Pulmonary Arterial Hypertension

What Is Pulmonary Arterial Hypertension (PAH)?

Pulmonary Arterial Hypertension (PAH) is a rare form of pulmonary hypertension where the blood vessels in your lungs are narrowed, blocked or destroyed. The damage slows blood flow through your lungs, and blood pressure in the lung arteries rises. Your heart must work harder to pump blood through your lungs.


The exact cause is unknown. It is believed that PAH occurs when there is injury to the cells that line blood vessels in the lung. When PAH occurs with no other disease, it is called Idiopathic PAH. Symptoms are often difficult to identify at first. Shortness of breath or trouble breathing may be a first indication of the condition.

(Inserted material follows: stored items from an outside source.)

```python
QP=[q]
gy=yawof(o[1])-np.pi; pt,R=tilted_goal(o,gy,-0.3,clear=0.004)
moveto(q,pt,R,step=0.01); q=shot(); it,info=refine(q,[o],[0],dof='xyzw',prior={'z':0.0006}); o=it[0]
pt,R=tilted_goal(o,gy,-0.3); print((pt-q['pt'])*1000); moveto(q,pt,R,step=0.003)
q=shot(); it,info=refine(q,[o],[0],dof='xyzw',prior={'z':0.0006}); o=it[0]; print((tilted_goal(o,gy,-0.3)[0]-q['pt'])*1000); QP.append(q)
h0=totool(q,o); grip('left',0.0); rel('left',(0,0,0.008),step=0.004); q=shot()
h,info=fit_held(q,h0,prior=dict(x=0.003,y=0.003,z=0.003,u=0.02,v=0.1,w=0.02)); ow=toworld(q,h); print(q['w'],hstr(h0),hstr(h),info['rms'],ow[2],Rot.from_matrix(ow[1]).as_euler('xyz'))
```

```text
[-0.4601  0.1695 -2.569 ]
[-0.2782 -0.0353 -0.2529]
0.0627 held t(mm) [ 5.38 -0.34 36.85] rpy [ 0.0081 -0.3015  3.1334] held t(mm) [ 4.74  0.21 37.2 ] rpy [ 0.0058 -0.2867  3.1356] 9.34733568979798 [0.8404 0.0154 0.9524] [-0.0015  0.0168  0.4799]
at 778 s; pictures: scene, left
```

The following health conditions may be causes of PAH:

  • Autoimmune diseases like Lupus, rheumatoid arthritis, etc.
  • Liver disease, such as cirrhosis.
  • Sleep apnea or disrupted breathing during sleep.
  • HIV/Human Immunodeficiency Virus.
  • Family history (genetic mutation).
  • Exposure to toxins (asbestos)
  • Methamphetamine or cocaine.
  • Heart defects at birth.


Some Pulmonary Arterial Hypertension (PAH) symptoms can be missed for a long time. Other symptoms are more noticeable and serious. For many people, the first indication of a potential health issue is that they feel more exhausted from their typical daily activities.

The following is a list of common pulmonary arterial hypertension signs and symptoms:

  • Shortness of breath, especially when exerting yourself, as in exercise.
  • Fatigue, such as increasing tiredness even during typical daily activities.
  • Fluid accumulation in your stomach/abdomen.
  • Swelling, usually in your feet, legs, abdomen, and neck.
  • Coughing that is out of the ordinary for you.
  • Dizziness, lightheadedness, or fainting.
  • Chest discomfort or pain.
  • Heart palpitations (racing or pounding).
  • Lips and fingers turning blue.

Since Pulmonary Arterial Hypertension is a potentially life-threatening condition, we recommend immediate medical attention if you or a loved one experience any symptoms associated with the disease.


An interdisciplinary medical team often diagnoses Pulmonary Arterial Hypertension. Your doctor can conduct several tests to diagnose PAH.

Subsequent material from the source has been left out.